Metaprogramming, routing 'rev' to 'prim'


#1

Hi -

I have a question regarding metaprogramming.
How to re-create the problem:

If you run git clone -b feature/issue-758-add-dot-product-coviariance-function on my fork, you can clone the branch and run as is… I changed the compiler to g++ in make/default_compiler_options i.e. CC = g++

running ./runTests.py test/unit/math/prim/mat/fun/gp_dot_prod_cov_test.cpp will work fine, as prim is implemented fine.

running ./runTests.py test/unit/math/prim/mat/fun/gp_dot_prod_cov_test.cpp will work fine initially, but there are only two dummy tests that make sure the proper function is being called. if you uncomment line 46 you will see the “routing” issue in the form of a compiler error.

This function call is calling the wrong implementation in ‘prim’
The rev functions need to have two separate versions (following the datatypes @syclik added for gp_cov_exp_quad.hpp):
( c++ -> stan )

  1. calls prim with dot_product.hpp (for std::vector<Eigen::Matrix<stan::math::var, -1, 1> > -> row_vector[N])
  2. calls prim without dot_product.hpp (for std::vector<stan::math::var> -> real x[N])

Currently, both rev versions are both calling the prim version that uses dot_product.hpp (template <typename T_x, typename T_sigma>). This is probably because one of the gp_dot_prod_cov.hpp is not templated.
So the question is this how do I use metaprogamming, either a template, or enable_if, to make sure that rev is calling the correct prim? I have tried various enable_if statements and different templates.

As one attempt to remedy the problem, I tried the templating strategy in dot_product.cpp. Why do dot_product.cpp tests not compile with the template <int R1, ...> etc arguments?


#2

Sorry this didn’t get answered sooner. You can use disable_if to turn off an instantiation if you can write a template expression to catch the types you want to turn off.

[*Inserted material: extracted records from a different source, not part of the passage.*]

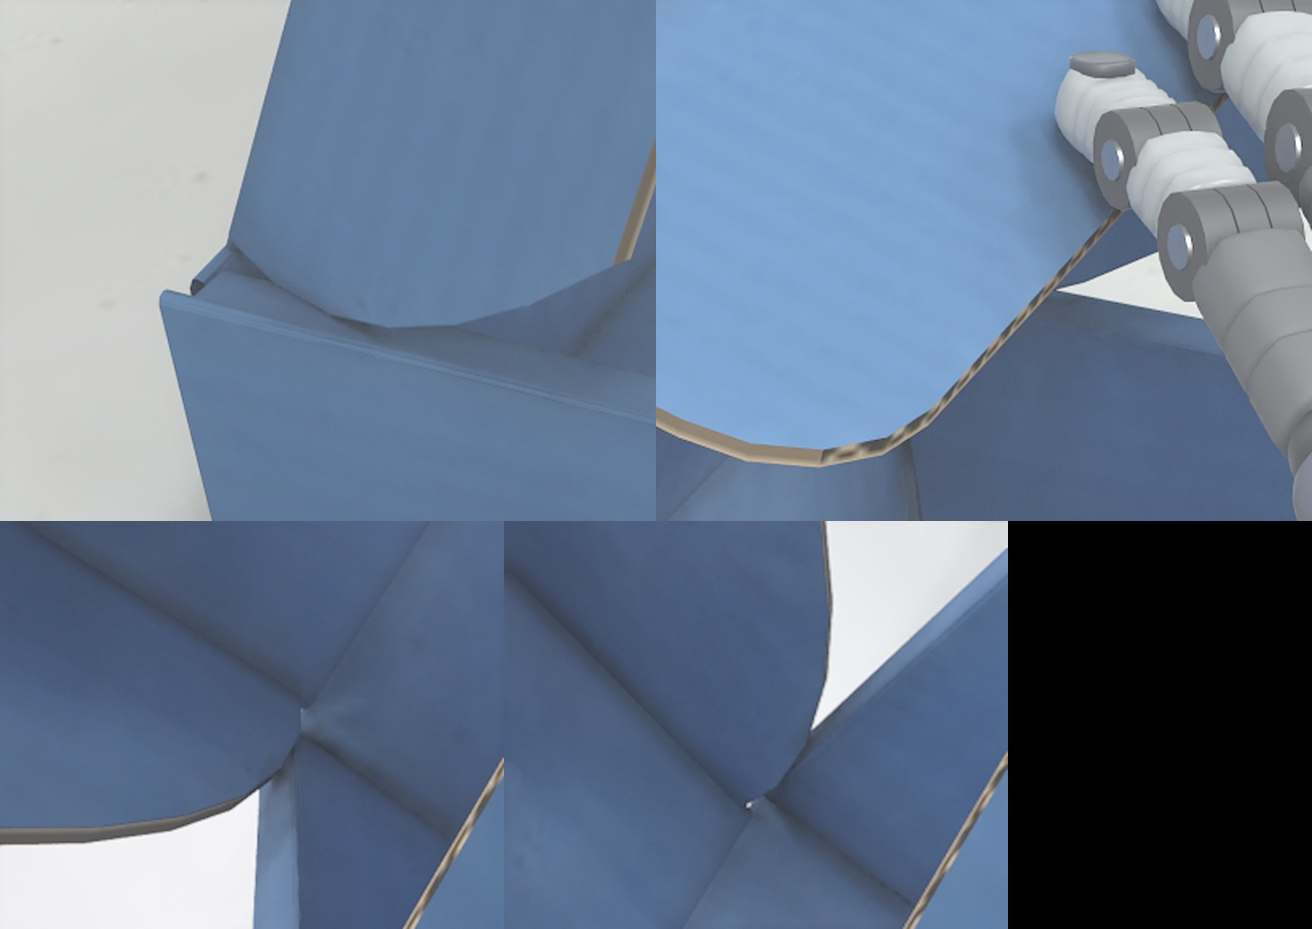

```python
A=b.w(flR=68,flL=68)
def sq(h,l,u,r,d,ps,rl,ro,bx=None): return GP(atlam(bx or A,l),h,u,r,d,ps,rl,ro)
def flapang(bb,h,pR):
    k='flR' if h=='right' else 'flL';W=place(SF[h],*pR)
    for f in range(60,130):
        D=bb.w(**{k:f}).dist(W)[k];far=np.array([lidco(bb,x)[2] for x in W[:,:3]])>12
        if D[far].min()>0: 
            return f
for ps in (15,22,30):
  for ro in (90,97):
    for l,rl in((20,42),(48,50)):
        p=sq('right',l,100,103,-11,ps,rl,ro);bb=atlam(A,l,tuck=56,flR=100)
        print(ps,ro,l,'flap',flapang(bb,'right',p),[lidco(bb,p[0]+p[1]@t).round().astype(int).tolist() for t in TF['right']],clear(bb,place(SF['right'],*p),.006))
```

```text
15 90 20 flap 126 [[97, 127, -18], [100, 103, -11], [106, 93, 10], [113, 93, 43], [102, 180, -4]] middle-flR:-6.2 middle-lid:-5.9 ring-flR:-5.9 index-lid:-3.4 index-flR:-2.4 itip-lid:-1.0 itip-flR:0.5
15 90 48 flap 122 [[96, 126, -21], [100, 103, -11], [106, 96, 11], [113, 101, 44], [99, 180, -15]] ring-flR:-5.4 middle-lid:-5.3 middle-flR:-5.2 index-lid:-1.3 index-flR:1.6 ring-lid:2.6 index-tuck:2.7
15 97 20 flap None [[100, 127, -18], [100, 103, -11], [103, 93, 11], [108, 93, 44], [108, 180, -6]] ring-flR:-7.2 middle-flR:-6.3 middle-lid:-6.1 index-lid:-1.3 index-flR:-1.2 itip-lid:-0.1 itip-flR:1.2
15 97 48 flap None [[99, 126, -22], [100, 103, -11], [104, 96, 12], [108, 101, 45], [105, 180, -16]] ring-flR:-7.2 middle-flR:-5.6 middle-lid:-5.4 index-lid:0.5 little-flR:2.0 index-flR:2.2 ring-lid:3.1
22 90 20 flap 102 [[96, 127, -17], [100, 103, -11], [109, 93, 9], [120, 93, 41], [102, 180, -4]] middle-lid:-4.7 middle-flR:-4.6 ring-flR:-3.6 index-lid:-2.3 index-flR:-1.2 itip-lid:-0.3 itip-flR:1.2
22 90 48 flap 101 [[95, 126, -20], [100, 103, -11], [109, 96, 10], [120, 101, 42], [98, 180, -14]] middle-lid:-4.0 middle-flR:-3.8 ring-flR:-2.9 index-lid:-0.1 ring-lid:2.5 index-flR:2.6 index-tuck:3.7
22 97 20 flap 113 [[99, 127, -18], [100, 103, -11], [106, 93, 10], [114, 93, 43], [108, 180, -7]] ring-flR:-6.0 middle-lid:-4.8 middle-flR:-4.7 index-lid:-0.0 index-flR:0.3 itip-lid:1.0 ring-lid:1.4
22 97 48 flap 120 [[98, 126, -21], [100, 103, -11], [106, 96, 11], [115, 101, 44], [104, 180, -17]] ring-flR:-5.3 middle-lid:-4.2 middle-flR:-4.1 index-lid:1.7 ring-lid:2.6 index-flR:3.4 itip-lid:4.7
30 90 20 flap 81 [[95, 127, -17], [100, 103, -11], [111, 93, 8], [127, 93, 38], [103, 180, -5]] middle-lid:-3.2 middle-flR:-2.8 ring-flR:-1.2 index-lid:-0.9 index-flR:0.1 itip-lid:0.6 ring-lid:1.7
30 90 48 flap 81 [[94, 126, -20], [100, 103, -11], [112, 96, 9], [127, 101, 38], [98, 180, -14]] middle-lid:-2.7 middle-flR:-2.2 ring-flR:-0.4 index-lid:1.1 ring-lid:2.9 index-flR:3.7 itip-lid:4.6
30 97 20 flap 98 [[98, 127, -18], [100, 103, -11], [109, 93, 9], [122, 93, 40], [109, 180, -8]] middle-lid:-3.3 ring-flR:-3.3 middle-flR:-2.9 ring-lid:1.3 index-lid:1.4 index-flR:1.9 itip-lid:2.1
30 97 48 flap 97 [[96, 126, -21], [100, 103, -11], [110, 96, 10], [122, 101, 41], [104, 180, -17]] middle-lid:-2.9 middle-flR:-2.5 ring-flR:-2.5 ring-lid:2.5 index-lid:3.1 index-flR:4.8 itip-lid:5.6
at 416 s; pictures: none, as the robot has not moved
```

But you want to figure out why it’s not instantiating the one you think it should. In general, C++ considers all the base template definitions with matching names (ones that aren’t template specializations), and chooses the most specific one to match the call. Then it takes the most specific specialization available for that base template. If either of these steps results in ambiguity, compilation fails. So the only way you get the wrong version is if the right one hasn’t been included or if the wrong one’s more specific.